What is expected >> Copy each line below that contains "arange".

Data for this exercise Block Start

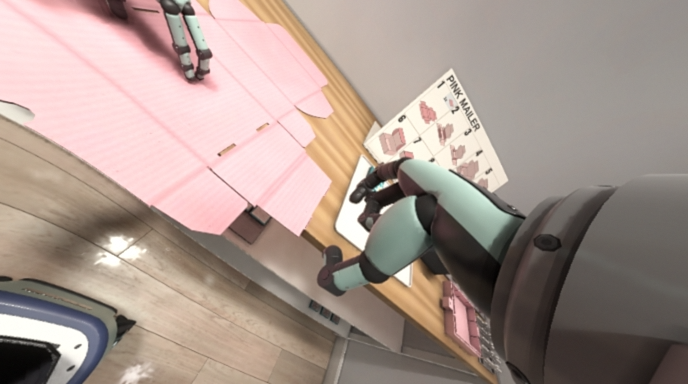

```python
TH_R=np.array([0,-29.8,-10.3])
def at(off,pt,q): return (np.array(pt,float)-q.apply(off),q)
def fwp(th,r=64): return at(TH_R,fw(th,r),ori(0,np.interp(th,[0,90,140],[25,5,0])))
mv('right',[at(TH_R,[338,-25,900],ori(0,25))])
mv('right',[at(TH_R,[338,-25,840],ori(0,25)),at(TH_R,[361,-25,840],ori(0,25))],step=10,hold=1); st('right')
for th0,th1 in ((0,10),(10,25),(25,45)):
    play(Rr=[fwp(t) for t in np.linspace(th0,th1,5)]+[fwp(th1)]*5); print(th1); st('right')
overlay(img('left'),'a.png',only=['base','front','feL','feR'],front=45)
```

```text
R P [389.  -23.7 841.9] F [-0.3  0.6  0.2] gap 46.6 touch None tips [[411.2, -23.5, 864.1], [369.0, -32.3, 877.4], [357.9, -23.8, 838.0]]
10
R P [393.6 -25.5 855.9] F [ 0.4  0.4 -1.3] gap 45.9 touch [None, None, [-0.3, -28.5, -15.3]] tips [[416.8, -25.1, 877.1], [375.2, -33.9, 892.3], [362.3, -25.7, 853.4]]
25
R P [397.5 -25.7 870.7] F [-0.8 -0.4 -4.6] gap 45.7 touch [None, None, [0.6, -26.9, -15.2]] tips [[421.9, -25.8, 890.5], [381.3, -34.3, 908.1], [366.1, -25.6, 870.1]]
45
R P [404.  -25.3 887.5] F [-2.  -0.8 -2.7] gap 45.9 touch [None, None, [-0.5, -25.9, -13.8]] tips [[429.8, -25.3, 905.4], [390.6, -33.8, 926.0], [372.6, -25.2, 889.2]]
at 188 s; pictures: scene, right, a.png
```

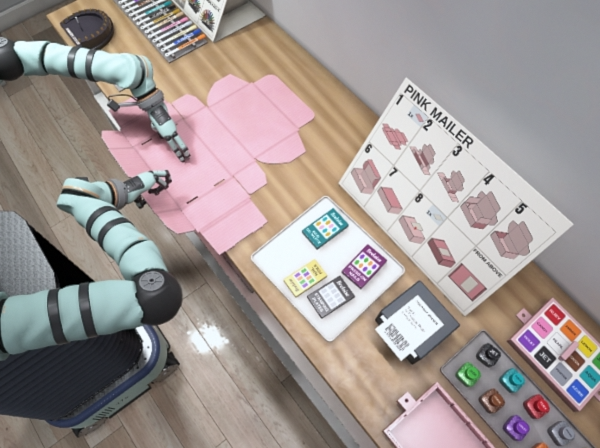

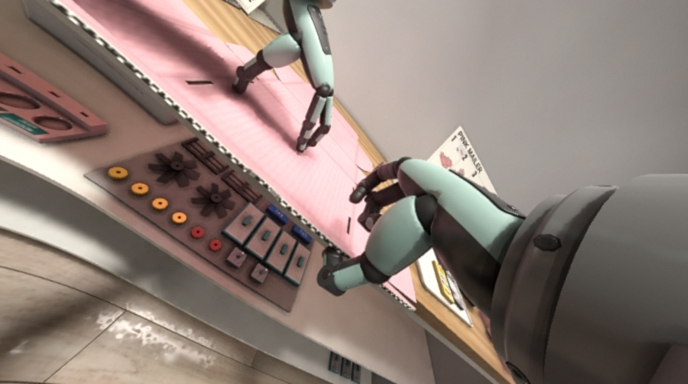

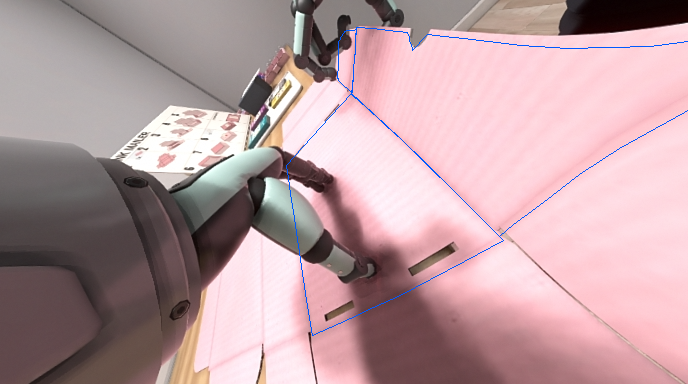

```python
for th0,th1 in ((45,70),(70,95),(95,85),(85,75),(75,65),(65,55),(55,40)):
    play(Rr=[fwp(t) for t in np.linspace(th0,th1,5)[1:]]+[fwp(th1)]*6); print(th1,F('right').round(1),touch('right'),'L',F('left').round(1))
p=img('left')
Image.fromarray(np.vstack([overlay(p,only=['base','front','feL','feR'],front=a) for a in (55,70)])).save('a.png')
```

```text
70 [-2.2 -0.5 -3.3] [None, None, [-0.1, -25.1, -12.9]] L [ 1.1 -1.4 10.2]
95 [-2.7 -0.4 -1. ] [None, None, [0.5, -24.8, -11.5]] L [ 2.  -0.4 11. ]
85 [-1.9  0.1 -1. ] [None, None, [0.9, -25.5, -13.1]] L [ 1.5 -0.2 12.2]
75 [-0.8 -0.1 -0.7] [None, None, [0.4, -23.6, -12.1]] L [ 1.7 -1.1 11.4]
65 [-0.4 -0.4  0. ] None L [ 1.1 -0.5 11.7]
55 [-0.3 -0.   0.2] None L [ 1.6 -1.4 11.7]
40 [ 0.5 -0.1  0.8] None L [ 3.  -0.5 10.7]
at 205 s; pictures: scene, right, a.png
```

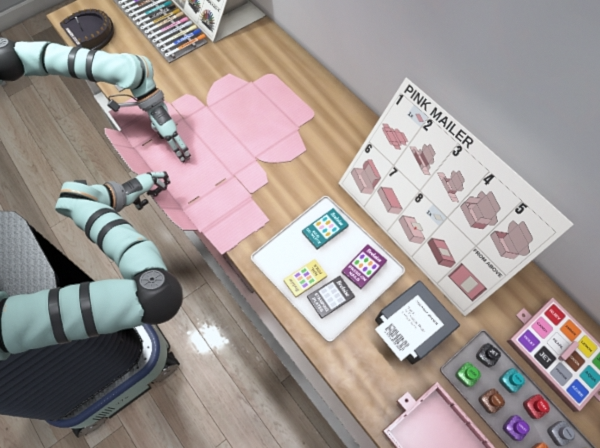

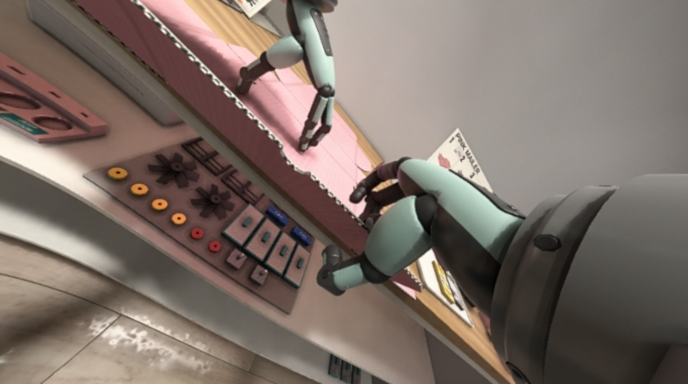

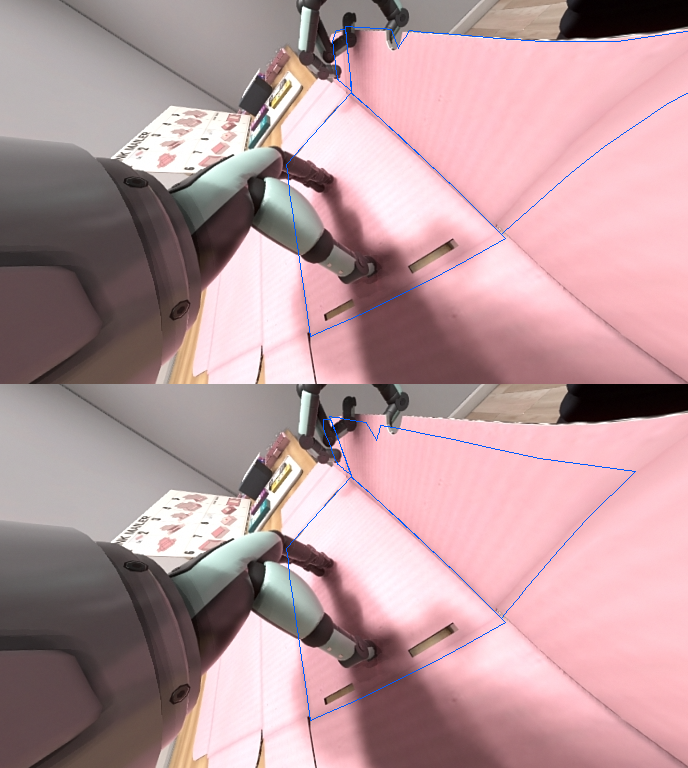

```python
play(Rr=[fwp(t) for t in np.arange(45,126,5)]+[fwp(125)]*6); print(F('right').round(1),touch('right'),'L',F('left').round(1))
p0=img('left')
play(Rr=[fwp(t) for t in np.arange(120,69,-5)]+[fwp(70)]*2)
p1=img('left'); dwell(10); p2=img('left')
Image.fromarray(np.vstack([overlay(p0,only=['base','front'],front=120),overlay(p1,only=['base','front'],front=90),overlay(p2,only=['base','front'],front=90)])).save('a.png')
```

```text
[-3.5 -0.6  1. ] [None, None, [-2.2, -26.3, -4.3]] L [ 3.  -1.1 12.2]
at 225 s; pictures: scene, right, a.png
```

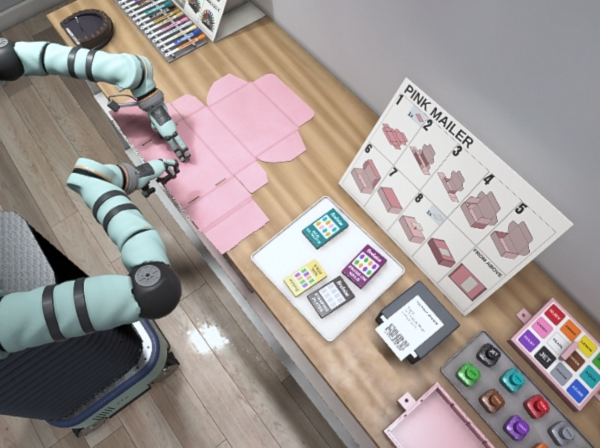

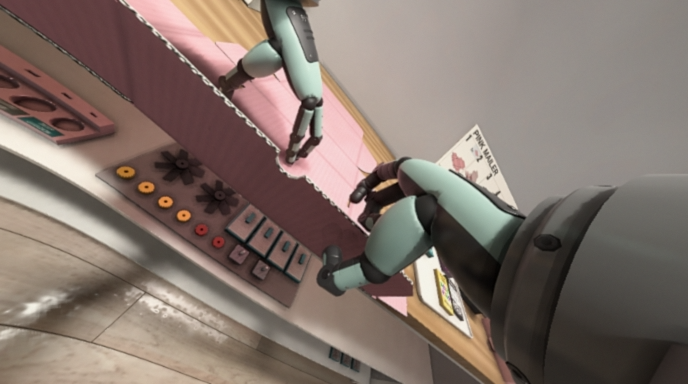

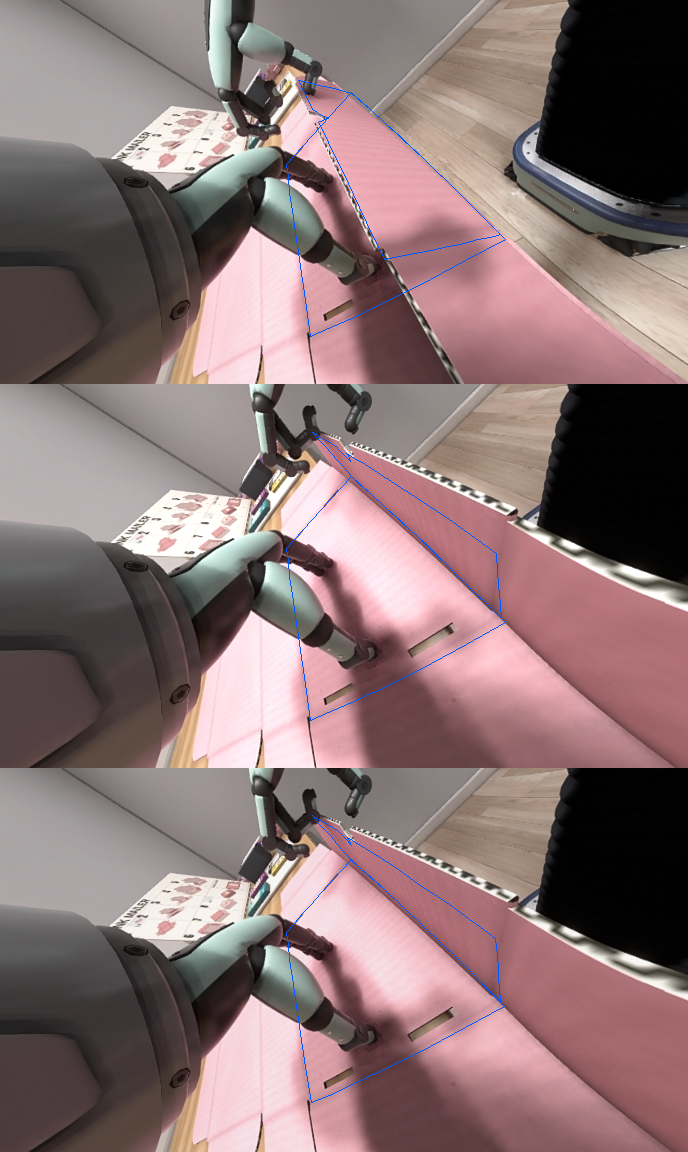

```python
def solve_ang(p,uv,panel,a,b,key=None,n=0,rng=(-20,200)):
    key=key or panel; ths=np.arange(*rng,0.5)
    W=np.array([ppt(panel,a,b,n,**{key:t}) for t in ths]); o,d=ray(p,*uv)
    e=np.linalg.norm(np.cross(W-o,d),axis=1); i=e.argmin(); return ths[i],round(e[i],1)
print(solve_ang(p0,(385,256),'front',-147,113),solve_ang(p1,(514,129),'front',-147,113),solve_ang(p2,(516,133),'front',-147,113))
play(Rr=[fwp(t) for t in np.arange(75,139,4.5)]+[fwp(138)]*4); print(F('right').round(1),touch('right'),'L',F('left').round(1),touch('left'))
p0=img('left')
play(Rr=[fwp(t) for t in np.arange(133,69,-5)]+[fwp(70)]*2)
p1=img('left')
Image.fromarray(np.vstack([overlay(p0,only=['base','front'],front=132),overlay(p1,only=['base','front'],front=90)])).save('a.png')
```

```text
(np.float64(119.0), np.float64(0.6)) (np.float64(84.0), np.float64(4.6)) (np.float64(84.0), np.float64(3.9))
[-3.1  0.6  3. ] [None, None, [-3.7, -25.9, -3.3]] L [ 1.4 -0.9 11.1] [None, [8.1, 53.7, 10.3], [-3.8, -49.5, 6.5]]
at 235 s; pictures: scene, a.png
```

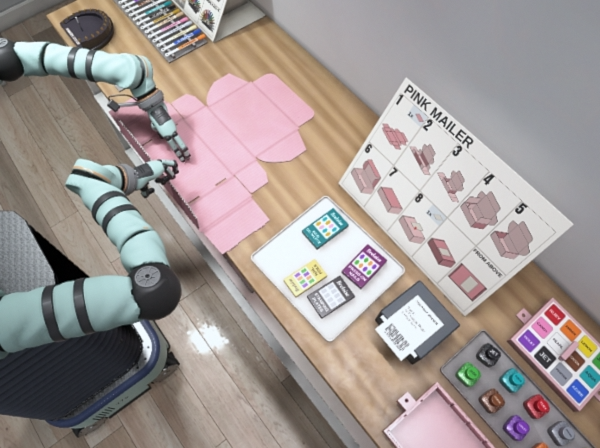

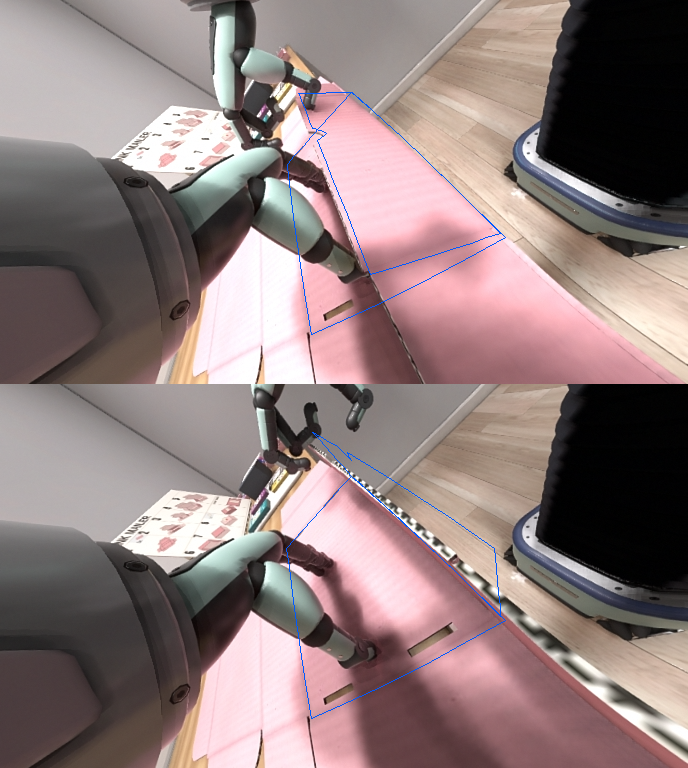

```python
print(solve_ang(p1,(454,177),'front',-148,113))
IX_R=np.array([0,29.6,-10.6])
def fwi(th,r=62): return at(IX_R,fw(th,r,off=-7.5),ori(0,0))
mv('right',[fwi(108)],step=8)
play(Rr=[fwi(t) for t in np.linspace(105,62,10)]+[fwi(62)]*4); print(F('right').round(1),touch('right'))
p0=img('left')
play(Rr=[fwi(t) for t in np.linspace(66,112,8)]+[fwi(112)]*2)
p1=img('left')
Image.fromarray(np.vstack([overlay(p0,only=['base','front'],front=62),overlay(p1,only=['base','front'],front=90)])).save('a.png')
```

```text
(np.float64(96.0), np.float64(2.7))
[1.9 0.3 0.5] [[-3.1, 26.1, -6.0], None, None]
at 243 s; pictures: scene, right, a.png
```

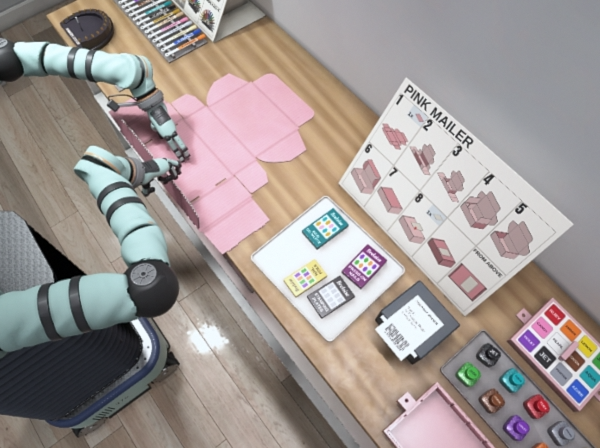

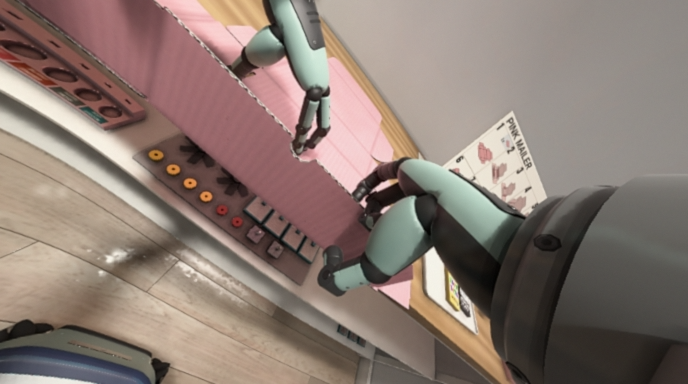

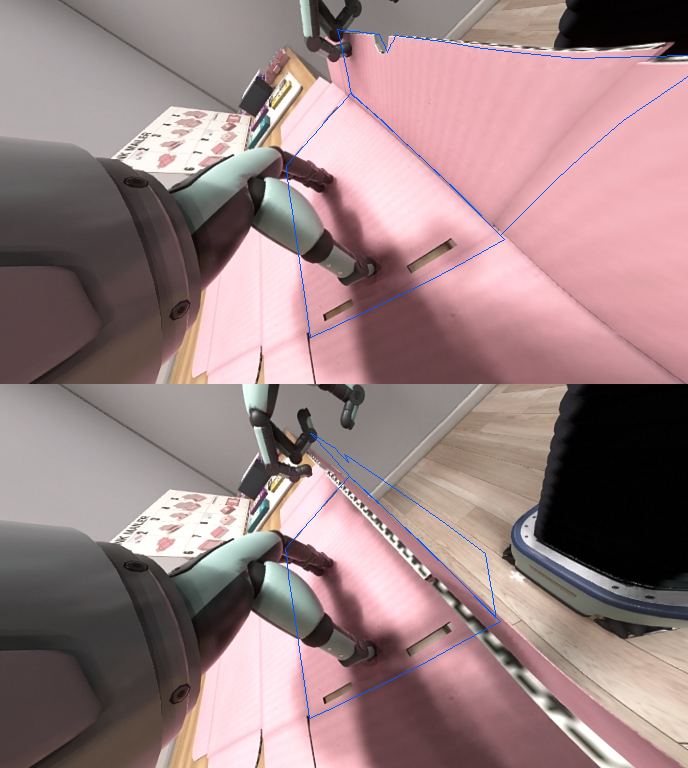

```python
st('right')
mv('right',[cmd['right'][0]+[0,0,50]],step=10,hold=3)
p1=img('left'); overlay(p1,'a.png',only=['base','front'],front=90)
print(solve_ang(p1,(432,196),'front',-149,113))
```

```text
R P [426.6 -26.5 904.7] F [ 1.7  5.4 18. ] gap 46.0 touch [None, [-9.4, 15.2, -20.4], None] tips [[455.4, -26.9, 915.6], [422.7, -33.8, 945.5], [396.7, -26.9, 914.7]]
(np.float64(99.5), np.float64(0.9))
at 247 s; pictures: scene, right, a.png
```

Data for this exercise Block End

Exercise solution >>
play(Rr=[fwp(t) for t in np.arange(45,126,5)]+[fwp(125)]*6); print(F('right').round(1),touch('right'),'L',F('left').round(1))
play(Rr=[fwp(t) for t in np.arange(120,69,-5)]+[fwp(70)]*2)
    key=key or panel; ths=np.arange(*rng,0.5)
play(Rr=[fwp(t) for t in np.arange(75,139,4.5)]+[fwp(138)]*4); print(F('right').round(1),touch('right'),'L',F('left').round(1),touch('left'))
play(Rr=[fwp(t) for t in np.arange(133,69,-5)]+[fwp(70)]*2)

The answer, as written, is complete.